Peter Wehrli, come giudica la decisione dei sindacati di non sostenere un referendum contro la quinta revisione dell'Assicurazione invalidità (Ai) se questo non è lanciato dalle grosse organizzazioni svizzere degli andicappati?
È giusto che su questioni che concernono l'andicap i sindacati chiedano prima che cosa intendano fare alle organizzazioni che curano gli interessi dei portatori di andicap. Non sta ai sindacati prendere decisioni al posto dei diretti interessati. Per questo non ce l'ho con i sindacati che dicono di no al lancio del referendum.

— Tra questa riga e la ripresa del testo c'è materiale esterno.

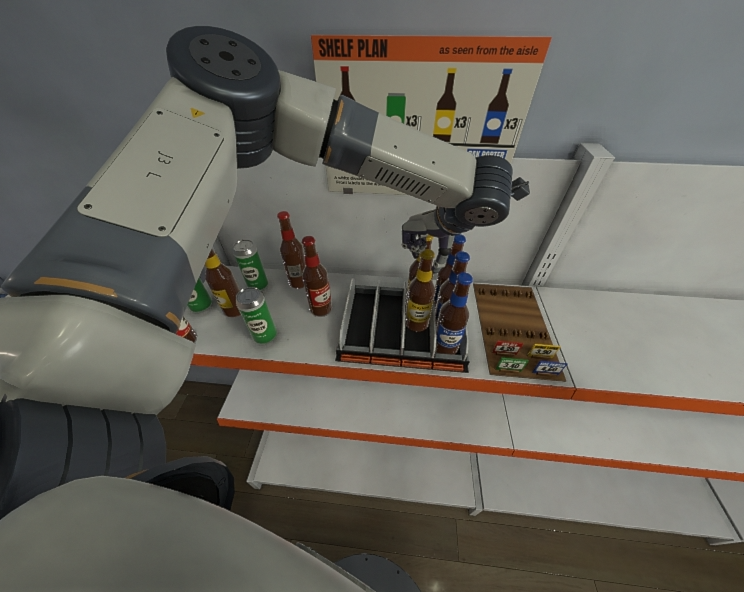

Ce l'ha invece con le grosse organizzazioni che operano per gli andicappati.
Esatto. Diversamente da noi pensano ancora in termini di carità, di elemosina. Vogliono rimanere buoni, sperando di ricevere ancora qualche soldo. Malgrado l'enorme pressione che si esercita su chi è invalido. La nostra organizzazione ha un'attitudine più politica, basata sui diritti umani: per noi centrale è l'integrazione degli invalidi. Questa revisione dell'Ai dichiara di voler favorire l'integrazione, ed è giusto, perché soltanto l'integrazione può risolvere i problemi dell'Ai. Ma questa revisione non promuove l'integrazione, essa la consegna nelle mani dei professionisti. Ecco perché questi professionisti non si oppongono: perché sperano di ricevere più soldi per le loro organizzazioni da investire in misure cosiddette d'integrazione. Tacciono in cambio di un'ulteriore elemosina: in gioco c'è parecchio denaro, alcune centinaia di milioni. In un certo senso hanno venduto gli andicappati.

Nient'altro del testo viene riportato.